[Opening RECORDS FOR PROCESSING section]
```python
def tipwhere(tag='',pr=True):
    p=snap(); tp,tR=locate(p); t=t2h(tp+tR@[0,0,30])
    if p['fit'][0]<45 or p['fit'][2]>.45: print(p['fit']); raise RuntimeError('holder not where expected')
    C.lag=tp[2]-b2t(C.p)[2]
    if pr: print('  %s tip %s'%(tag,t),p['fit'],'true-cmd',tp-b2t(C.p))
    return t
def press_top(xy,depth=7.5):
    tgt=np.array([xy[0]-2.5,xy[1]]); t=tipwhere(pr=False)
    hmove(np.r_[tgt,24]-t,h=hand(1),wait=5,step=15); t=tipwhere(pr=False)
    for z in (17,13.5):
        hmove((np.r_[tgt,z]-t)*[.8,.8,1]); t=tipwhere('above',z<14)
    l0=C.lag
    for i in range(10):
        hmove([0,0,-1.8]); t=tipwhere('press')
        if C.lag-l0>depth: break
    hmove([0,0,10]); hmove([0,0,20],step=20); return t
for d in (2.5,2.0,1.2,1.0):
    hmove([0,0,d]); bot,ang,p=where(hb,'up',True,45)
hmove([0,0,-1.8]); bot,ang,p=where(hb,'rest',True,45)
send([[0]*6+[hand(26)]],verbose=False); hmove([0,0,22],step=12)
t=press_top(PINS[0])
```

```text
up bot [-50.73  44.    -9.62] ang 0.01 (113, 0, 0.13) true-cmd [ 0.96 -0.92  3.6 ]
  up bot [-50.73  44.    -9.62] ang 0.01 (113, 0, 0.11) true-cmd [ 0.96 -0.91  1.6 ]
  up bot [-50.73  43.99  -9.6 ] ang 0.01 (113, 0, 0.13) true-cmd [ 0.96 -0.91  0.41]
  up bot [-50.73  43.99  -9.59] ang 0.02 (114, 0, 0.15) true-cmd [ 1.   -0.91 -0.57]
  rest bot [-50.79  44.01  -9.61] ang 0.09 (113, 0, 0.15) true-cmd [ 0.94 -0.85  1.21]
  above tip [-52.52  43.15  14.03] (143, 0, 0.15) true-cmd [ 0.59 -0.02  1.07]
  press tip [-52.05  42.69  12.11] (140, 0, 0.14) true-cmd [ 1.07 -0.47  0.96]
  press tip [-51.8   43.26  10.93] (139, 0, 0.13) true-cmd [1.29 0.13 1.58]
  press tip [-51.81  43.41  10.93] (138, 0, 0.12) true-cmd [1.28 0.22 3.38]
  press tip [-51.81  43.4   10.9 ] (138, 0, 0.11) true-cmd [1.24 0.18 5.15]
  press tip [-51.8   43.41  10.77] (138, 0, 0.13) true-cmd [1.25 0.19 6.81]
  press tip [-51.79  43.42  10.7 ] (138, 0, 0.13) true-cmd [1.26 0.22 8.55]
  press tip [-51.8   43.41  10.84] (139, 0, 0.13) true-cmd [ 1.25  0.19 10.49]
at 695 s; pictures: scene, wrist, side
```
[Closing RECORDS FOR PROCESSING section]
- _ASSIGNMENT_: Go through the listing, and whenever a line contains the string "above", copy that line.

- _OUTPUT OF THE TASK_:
        hmove((np.r_[tgt,z]-t)*[.8,.8,1]); t=tipwhere('above',z<14)
  above tip [-52.52  43.15  14.03] (143, 0, 0.15) true-cmd [ 0.59 -0.02  1.07]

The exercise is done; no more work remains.